Azafaros BV bags €132m Series B financing

Azafaros BV’s oversubscribed Series B financing was led by Jeito Capital and Forbion Growth, with participation from Seroba, Pictet Group, and existing investors Forbion Ventures, Schroders Capital, and BioGeneration Ventures.

Proceeds will support two Phase III pivotal programmes involving Azafaros’s oral biphenyl-substituted L-ido configured deoxynojirimycin derivative, nizubaglustat, in Niemann-Pick disease (Acid Sphingomyelinase Deficiency, ASMD) Type C and GM1/GM2 gangliosidoses—three forms of rare lysosomal storage disorders. The trials are expected to commence at the end of this year. In addition, Azafaros plans to expand its pipeline to include other indications.

Nizubaglustat is a disease-modifying therapeutic intended for patients with rare lysosomal storage disorders. Azafaros, a spin-out from Leiden University and Amsterdam University Medical Center (UMC) in 2018, is developing this dual-acting drug candidate, which has received Fast Track designation in the United States.
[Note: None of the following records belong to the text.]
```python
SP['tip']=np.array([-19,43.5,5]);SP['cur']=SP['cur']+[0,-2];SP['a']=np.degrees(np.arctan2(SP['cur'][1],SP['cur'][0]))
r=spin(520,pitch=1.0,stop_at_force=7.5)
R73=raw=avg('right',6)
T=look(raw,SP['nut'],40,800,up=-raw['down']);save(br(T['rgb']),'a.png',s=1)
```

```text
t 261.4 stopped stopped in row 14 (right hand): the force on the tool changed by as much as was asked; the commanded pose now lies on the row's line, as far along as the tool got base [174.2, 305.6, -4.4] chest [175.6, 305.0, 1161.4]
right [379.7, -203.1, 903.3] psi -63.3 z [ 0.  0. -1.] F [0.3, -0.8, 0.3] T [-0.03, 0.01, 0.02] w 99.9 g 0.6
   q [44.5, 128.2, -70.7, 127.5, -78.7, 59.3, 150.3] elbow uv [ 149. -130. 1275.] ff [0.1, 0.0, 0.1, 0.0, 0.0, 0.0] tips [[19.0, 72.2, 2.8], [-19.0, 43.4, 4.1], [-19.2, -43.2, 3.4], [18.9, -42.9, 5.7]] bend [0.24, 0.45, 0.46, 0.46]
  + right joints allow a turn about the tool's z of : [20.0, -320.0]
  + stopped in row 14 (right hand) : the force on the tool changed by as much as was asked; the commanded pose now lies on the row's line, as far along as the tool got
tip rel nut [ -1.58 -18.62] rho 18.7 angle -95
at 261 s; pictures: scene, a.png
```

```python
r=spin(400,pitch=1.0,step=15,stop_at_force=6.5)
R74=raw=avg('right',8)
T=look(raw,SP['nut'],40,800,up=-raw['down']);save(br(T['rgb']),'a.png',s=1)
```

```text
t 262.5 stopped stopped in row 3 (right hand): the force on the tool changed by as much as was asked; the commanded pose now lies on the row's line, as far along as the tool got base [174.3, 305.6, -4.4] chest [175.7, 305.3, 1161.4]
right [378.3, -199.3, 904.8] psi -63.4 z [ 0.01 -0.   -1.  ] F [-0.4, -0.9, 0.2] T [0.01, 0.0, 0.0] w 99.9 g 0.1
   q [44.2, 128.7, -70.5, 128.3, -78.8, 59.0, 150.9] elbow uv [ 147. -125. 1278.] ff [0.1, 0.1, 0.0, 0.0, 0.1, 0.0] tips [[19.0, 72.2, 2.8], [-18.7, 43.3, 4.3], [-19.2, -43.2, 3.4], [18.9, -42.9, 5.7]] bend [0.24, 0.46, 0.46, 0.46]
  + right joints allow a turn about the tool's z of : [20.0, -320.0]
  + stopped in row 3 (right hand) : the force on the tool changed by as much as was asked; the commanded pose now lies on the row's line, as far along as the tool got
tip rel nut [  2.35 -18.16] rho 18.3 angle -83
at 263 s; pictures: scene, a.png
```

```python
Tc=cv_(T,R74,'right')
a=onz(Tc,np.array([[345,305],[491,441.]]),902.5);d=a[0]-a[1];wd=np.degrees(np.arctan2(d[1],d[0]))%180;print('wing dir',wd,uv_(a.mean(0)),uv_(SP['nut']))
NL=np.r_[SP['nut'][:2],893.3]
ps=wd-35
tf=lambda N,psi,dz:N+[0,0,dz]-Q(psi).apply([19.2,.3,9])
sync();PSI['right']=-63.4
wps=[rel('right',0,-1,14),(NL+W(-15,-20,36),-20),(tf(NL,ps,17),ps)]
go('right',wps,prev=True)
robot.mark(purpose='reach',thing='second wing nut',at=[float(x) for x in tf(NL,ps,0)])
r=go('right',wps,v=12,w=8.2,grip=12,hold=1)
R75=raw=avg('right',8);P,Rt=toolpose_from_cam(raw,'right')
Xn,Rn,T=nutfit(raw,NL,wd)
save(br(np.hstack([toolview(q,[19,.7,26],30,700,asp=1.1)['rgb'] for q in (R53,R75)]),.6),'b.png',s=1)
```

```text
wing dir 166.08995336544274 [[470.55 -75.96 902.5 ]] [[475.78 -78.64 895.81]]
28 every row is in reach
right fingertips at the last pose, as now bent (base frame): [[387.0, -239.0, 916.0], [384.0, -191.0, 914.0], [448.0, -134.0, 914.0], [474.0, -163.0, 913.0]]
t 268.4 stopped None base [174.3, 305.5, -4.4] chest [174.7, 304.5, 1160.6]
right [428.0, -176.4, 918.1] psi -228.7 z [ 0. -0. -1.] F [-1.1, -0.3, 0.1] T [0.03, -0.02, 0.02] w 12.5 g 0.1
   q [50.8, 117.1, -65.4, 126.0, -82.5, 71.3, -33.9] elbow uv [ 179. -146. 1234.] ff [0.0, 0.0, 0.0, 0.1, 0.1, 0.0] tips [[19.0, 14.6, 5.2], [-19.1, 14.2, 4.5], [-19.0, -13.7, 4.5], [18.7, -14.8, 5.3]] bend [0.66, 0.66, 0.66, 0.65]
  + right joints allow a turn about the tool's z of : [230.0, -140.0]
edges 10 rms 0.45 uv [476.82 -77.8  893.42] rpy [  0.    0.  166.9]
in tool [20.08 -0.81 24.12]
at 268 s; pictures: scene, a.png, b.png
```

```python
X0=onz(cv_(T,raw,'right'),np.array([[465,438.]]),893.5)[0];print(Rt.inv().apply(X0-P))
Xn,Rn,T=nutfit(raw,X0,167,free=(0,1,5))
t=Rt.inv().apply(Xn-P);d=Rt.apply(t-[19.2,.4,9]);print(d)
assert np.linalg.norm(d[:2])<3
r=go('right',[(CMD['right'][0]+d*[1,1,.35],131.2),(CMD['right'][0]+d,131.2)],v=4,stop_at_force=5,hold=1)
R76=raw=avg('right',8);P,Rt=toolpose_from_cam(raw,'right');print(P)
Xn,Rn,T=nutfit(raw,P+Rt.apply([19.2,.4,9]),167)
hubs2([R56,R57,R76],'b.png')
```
Since 2022, additional competition has emerged in the field. The European Medicines Agency (EMA) has recommended the granting of EU marketing authorisation for Genzyme Europe BV’s protein replacement therapy, olipudase alfa, for the treatment of non-central nervous system (CNS) manifestations of Acid Sphingomyelinase Deficiency (ASMD) in children and adults of all ages with Type A/B or Type B ASMD. ASMD was formerly referred to as Niemann-Pick disease.

Acid Sphingomyelinase Deficiency (ASMD), historically known as Niemann-Pick disease types A, A/B, and B, is caused by mutations in the SMPD1 gene. This gene encodes the enzyme acid sphingomyelinase (ASM). Malfunction of acid sphingomyelinase is associated with a defect in breaking down sphingomyelin, a type of sphingolipid found in cell membranes. It leads to sphingomyelin accumulation within lysosomes of cells such as macrophages, neurons, and hepatocytes leading to multi-organ damage, including in the liver, spleen, lungs, bone marrow, and the central nervous system (CNS) . ASMD is inherited autosomal recessively. Clinical Subtypes includevType A: Severe, infantile-onset neurovisceral form with early CNS involvement and high mortality in early childhood. Type B: Chronic visceral form with little or no CNS involvement; patients may survive into adulthood, as well as Type A/B: Intermediate phenotype with features of both types.